Resident inside the redrawn borders, Dr Dam works as a veterinary doctor in a local government department until forced to retire on his 60th birthday, when he is packed off with a "plastic VIP briefcase". Since moving to India, he "had known only temporary places of various kinds". His son Babu (the rest of the family, and his wife, hardly appear) spends much of his childhood on trains and buses between one town and another. Dr Dam decides to put an end to this transitory existence and build a house on land he owns in Silchar, "a last-ditch attempt to find a resting place". By the time he moves to this house, he has lost his strength and health as a result of his stroke.

Like most post-colonial writers, Deb deals in fragmented things: here, Dr Dam's collapsing body and a broken-up, post-Partition north-east India. The novel is not chronological. It refuses to take its characters neatly from A to B. Life here is not like that; history does not operate in straight lines. The prologue is set in 1987; part one opens in 1986, but the book works backwards, so that the last chapter of the section is set in 1979. The headings of the four parts draw attention to the novel's theme: Arrival, Departure, Terminal, Travelogue.

After his move to Silchar, Babu starts reflecting on his own version of home. He speaks wistfully of the hill town they left behind, the site of most childhood memories. He recreates its atmosphere and its geography: the police bazaar, the government buildings and the Bihari cobbler where he and his father used to get their shoes patched every Sunday. But, he says, "Memory is also about what you choose to remember".

Slowly, Babu reveals the darker elements and racial tensions of life there. On one of their visits to the cobbler, Babu and Dr Dam were attacked by demonstrators protesting about the presence of "foreigners". He recalls "Adolf Hitler", the Nazi leader of the cricket club who prevented non-tribals from playing on the team. When Babu returns for a visit years later, "Hitler" is minister for youth affairs.
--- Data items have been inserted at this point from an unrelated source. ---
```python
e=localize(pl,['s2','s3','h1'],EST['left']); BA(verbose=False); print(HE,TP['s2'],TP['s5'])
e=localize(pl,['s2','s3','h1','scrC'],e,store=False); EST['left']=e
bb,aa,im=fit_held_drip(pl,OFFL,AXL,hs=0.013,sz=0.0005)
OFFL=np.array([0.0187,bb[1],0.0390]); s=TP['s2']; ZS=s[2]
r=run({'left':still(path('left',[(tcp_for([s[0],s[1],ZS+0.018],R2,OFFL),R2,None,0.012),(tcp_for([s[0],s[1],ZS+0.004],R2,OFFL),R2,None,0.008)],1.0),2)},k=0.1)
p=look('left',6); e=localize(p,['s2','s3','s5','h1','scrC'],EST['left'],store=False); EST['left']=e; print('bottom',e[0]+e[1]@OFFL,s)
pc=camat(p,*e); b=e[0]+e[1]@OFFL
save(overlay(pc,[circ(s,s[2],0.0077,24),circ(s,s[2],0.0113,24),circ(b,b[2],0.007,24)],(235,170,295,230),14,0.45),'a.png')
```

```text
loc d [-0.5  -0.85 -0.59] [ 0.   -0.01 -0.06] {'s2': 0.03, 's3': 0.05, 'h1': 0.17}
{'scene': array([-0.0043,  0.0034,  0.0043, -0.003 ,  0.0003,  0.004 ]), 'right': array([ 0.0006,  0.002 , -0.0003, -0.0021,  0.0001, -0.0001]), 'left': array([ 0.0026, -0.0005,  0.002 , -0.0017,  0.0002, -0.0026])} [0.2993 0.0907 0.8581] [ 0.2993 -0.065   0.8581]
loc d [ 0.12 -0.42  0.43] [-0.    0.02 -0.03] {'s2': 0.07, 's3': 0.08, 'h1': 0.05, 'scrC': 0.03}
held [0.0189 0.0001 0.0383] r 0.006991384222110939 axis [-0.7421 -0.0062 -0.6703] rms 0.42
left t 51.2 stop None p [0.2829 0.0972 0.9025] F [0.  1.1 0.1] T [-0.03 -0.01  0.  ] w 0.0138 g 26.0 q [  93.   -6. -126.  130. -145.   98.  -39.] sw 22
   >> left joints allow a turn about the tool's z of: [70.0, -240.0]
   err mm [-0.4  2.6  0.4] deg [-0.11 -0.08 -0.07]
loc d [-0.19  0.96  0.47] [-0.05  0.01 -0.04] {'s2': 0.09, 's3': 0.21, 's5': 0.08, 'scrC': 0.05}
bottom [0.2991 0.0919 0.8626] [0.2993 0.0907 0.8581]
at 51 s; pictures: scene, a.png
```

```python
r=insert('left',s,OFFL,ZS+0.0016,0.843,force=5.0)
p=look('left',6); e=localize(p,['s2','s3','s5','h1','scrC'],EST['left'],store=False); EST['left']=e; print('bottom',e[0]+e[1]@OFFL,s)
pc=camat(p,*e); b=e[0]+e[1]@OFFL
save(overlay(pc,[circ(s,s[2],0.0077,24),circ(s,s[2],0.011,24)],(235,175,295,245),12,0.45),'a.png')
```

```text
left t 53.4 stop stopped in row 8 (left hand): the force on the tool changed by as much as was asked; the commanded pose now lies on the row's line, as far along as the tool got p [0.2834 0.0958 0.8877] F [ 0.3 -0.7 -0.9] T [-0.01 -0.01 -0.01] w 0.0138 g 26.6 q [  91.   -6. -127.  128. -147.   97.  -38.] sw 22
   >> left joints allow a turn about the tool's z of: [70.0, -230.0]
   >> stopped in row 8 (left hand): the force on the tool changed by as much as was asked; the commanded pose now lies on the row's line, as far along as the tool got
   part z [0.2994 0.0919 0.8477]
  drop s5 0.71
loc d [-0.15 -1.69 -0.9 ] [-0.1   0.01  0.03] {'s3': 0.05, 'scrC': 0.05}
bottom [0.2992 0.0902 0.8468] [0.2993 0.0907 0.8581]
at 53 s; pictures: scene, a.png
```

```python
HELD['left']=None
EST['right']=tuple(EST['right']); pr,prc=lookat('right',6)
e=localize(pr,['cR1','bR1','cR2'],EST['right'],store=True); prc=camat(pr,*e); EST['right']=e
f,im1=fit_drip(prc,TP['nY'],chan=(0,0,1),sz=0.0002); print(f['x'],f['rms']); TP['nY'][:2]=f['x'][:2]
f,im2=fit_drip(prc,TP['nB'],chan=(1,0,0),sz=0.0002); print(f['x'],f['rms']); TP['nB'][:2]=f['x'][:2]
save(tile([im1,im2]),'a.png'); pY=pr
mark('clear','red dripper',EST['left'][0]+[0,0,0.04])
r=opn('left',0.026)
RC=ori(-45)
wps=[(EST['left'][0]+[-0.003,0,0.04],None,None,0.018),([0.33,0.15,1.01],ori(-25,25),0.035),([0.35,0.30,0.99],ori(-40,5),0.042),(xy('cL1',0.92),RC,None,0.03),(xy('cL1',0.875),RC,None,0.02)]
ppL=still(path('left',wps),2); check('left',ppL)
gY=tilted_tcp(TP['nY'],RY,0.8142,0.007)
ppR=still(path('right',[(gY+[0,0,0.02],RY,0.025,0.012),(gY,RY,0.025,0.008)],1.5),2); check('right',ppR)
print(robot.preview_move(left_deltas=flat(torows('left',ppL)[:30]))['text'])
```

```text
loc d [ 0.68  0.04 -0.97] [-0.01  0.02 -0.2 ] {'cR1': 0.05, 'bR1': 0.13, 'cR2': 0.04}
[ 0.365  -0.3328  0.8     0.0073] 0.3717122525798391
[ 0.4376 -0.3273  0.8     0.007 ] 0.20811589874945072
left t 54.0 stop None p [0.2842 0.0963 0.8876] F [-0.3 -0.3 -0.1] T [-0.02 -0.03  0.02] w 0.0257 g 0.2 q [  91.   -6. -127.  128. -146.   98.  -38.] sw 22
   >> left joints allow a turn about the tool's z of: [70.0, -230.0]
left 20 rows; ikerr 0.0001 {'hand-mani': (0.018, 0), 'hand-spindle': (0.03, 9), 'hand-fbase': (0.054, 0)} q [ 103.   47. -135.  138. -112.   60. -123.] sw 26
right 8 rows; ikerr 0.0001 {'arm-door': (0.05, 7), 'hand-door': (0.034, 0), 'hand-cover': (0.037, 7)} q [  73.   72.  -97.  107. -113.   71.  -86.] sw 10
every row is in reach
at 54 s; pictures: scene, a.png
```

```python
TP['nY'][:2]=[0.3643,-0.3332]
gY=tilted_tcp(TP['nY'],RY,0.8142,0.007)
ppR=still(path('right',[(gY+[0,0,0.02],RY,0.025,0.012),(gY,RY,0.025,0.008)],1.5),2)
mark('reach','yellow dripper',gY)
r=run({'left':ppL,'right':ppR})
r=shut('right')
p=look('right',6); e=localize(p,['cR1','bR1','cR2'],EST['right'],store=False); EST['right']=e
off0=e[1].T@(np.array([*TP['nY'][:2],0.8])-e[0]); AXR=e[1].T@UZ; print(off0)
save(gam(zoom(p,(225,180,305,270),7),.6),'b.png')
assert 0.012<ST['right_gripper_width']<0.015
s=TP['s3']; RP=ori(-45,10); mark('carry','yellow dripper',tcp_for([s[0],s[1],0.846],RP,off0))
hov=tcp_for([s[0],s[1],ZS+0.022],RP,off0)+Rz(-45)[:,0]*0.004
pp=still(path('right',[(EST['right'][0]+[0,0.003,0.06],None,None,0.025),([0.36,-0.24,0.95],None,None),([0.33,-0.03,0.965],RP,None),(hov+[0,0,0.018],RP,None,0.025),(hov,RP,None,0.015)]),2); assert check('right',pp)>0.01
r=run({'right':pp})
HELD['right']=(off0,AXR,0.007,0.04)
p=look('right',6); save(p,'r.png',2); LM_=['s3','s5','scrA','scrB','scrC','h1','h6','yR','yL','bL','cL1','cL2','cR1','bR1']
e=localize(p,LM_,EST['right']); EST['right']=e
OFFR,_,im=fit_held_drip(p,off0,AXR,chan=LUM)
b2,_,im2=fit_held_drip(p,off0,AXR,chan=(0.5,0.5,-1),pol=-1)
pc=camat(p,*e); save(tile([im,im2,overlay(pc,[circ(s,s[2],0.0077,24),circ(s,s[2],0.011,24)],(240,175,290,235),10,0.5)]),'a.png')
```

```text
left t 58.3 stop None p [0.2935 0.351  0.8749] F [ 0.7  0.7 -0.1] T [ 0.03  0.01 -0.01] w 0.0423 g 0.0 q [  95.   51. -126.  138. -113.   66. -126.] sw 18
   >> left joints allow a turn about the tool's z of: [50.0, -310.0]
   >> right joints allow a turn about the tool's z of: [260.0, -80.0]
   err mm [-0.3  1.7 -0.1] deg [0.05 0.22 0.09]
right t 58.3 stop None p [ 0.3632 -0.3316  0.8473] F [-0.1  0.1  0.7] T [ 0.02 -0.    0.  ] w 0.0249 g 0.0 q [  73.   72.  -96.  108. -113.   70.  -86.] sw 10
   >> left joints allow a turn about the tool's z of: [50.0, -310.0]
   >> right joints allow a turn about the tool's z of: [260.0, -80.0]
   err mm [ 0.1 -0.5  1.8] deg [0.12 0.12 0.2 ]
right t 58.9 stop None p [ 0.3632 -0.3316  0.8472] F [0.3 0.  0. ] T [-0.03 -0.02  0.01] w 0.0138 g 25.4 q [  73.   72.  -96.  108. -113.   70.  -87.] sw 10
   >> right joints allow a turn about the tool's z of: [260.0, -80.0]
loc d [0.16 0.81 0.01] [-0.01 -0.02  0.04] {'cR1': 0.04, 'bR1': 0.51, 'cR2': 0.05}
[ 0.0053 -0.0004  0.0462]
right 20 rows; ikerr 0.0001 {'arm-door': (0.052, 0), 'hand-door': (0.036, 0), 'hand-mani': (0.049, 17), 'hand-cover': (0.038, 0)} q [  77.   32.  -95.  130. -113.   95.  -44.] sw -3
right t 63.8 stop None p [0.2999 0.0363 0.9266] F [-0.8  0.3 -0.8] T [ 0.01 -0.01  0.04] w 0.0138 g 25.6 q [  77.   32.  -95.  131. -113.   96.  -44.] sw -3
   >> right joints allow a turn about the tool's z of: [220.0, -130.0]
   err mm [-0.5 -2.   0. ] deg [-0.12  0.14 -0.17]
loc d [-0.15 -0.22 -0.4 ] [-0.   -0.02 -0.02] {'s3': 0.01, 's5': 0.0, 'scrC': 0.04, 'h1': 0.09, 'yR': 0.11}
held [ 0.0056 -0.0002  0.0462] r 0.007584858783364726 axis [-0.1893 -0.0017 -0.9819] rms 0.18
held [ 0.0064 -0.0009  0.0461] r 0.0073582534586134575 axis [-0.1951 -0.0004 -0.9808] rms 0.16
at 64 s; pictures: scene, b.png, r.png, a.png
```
Because of the fragmentary nature of The Point of Return, the main story is not always easy to follow. We never learn Dr Dam's first name, and at times the language can seem over-formal. The writer is interested in maps more than people. Yet the novel succeeds in its main aim, which is to give a voice to the dispossessed: those "50,000 people who fled in the night with bundles on their backs". Dr Chatterji, a former neighbour of Babu, expresses it forcefully: "We are a dispersed people, wandering, but unlike the Jews we have no mythical homeland."